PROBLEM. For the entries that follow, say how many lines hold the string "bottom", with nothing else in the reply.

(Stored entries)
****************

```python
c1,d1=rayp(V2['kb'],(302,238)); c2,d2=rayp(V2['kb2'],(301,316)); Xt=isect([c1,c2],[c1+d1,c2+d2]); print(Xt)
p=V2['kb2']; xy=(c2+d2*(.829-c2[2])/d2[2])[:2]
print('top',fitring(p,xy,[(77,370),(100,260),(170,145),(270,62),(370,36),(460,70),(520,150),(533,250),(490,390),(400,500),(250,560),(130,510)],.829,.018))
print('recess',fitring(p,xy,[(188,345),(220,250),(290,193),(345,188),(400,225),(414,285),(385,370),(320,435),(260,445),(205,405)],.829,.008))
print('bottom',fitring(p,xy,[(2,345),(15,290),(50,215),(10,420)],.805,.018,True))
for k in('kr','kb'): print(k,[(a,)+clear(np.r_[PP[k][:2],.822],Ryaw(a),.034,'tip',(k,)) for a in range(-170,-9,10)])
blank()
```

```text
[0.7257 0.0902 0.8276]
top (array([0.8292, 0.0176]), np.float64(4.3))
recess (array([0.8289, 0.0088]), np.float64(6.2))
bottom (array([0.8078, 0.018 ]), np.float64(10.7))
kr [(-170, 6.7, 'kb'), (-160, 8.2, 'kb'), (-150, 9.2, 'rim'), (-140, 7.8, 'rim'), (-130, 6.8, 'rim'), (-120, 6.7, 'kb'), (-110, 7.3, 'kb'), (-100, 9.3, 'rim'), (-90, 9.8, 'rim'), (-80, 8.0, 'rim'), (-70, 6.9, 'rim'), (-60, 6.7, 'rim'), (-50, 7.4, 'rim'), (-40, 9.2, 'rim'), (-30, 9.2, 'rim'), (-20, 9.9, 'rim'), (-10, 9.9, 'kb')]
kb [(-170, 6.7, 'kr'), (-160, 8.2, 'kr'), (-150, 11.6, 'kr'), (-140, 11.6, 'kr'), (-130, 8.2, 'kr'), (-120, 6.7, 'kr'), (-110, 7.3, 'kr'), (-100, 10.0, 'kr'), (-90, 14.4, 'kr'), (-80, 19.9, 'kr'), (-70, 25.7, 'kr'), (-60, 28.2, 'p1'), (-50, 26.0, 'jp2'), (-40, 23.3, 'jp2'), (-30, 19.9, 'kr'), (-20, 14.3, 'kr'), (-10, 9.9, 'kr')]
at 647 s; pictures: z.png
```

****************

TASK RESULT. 2